A strong lineup and formation
Jupp Heynckes pleased most fans by assembling the strongest possible lineup in the circumstances. He featured Javi Martínez and Thiago Alcântara in central midfield and put James Rodríguez in as playmaker. James was able to turn that into a 4-3-3 with more conservative positioning.
The formation looked a bit like this. David Alaba and Joshua Kimmich hugged the sidelines. Javi stood in front of the defence while Thiago went forward a bit more. James roamed. The wingers and Robert Lewandowski did their usual thing.
A pressing battle
BVB have a tradition of midfield pressing, a tactic they used well in the middle of the park in Dortmund on Saturday. The ganged up to clog ball circulation and make it hard to push forward to feed Robert Lewandowski and Kingsley Coman.
Once they forced Bayern players to bring the action back to the defence, they came forward with Pierre-Emerick Aubameyang and Andriy Yarmolenko chasing to minimise movement or force mistake. In the meantime, their mates marked in the middle so that FCB could only make progress on the flanks.
Bayern sometimes made the mistake of not committing enough men to the central midfield. Outnumbered on the play below, Javi lost the ball and BVB countered. Sven Ulreich had to make a fine save to make sure the Bees could not tie the game.
Once again: high pressure in the midfield, forcing a pass to the back.
Key matchups and battle on the flanks
I was particularly interested in two key matchups during that game.
The first was Arjen Robben and Marcel Schmelzer squaring off on Bayern’s right flank.

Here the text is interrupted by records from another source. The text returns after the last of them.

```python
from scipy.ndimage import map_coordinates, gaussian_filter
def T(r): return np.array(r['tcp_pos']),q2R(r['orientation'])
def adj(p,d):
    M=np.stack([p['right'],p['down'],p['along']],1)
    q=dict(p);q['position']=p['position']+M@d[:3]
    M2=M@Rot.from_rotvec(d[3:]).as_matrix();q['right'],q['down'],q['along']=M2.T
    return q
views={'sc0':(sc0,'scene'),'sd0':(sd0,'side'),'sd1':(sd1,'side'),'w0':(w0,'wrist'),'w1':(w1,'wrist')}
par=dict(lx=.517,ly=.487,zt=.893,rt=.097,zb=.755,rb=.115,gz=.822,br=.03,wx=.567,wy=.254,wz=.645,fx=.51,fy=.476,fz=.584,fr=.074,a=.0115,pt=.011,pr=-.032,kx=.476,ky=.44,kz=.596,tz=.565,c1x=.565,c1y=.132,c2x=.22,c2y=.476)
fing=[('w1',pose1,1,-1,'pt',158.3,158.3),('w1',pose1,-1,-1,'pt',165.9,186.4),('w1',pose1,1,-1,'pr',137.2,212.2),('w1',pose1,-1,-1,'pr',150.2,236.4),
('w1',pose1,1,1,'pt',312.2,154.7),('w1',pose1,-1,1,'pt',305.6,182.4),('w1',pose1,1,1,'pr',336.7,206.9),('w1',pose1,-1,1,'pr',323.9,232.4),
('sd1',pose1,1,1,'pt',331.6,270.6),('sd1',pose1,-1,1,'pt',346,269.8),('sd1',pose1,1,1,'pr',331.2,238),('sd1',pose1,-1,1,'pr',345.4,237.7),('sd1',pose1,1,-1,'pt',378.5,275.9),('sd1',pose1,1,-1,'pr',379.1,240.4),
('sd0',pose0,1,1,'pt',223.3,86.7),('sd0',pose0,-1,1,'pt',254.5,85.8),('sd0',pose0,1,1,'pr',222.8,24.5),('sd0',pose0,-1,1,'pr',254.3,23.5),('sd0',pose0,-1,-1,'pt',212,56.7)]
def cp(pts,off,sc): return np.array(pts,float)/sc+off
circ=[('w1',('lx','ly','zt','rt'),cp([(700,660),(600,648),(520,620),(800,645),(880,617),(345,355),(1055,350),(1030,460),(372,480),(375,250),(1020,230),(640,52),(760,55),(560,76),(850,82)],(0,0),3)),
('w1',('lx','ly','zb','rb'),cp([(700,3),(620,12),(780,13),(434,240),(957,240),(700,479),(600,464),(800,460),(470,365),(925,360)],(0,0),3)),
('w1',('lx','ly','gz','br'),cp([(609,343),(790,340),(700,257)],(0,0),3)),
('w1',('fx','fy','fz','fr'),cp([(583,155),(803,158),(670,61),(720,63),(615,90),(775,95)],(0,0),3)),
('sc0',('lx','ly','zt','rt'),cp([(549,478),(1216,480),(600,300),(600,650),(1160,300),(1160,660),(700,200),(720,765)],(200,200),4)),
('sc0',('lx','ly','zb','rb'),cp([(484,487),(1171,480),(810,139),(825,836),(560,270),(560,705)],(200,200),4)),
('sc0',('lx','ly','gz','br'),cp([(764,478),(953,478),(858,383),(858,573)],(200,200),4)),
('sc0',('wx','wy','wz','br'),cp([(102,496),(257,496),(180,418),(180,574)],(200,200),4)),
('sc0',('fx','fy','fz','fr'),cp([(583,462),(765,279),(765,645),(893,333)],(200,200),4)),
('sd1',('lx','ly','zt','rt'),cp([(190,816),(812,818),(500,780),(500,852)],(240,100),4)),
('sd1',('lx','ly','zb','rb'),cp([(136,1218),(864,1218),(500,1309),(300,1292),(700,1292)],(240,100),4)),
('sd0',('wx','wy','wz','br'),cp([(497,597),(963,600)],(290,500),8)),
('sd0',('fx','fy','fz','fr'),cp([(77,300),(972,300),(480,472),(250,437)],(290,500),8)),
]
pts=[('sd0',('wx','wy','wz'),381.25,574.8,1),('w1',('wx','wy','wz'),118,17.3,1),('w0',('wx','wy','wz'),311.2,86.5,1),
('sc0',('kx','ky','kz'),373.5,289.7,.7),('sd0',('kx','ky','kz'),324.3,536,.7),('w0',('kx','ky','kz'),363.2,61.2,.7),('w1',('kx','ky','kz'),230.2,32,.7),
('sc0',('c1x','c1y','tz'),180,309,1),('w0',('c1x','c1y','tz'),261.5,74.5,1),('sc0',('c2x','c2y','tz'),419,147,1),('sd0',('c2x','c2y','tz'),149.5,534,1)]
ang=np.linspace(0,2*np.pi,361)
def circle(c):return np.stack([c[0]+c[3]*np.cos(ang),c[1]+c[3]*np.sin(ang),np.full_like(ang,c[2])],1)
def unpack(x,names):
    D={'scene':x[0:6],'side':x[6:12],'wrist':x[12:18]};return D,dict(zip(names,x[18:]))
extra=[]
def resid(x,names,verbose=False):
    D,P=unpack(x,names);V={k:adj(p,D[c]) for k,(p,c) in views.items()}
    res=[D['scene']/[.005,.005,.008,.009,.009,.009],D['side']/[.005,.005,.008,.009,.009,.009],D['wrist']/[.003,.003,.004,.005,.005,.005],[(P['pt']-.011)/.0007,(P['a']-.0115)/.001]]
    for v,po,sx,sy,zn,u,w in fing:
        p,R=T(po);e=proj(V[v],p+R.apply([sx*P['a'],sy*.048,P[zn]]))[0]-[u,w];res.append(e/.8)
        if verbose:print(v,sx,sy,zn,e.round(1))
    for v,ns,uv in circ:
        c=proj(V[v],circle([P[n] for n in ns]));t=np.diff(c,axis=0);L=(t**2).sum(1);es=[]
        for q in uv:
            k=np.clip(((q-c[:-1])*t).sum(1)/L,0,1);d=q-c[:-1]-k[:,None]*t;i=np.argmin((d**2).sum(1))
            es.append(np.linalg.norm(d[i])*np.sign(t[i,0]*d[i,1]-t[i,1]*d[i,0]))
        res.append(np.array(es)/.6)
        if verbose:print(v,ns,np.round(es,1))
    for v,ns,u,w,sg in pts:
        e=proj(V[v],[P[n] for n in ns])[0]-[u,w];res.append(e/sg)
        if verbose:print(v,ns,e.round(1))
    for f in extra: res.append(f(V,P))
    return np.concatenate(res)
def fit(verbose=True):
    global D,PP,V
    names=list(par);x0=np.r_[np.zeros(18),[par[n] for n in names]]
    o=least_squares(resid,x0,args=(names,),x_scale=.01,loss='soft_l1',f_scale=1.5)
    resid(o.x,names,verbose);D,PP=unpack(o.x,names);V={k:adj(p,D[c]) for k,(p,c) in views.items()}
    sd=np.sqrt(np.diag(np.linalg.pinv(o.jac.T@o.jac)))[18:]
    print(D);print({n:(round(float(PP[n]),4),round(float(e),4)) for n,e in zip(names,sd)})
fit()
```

The Dutchman’s contribution to the defence deserves a mention because his pressing is effective. He used pace and positional awareness to mark the BVB left-back.
On the following two plays, you can see how both teams overloaded the same area of the pitch and how Robben threatened Schmelzer to steal. This forced Schmelzer and Ömer Toprak to pass back and forth, trying to find small spaces. Unsuccessfully.
In that battle, Die Bayern sometimes formed a defensive shield that would sandwich the BVB midfielders between a couple of red lines. In the circumstances, only a long ball could have unlocked the scheme.
BVB did use the long ball occasionally. This brings me to the most important one-on-one matchup of the game: Niklas Süle against Aubameyang. The gigantic central defender put Batman in his back pocket, even when he received dangerous vertical balls. The following play led to a huge, and successful, challenge.
BVB are known for playing the high line of defence, but they reverted to a defensive 4-4-2 when the Bavarians threatened in the final third. We cannot say that they are not flexible.
How do you beat a team that mixes both schemes, in addition to pressing aggressively? Vertical balls to the final third can help. Below, Thiago used David Alaba’s speed to challenge Marco Bartra at right-back.
Below, Mats Hummels targets Kingsley Coman to send him forward from a longer distance. BVB’s pressing cannot do anything about that and it puts pressure on the back line.
Sven Ulreich’s role
What a lovely surprise! In addition to providing an assist to Kingsley Coman against Celtic, keeper Sven Ulreich uses his goal kick abilities to make excellent passes over the top.
He did that against BVB on Saturday, finding Robben who then sent a delicate pass to Lewandowski. Surprised, the yellow defence could not prevent the scoring chance.
Tactics don’t decide everything in football. In the end, brilliant plays by Arjen Robben and Robert Lewandowski determined the result. However, we enjoyed proper football at Signal Iduna Park on Saturday between two excellent teams. That’s my highlight of the match.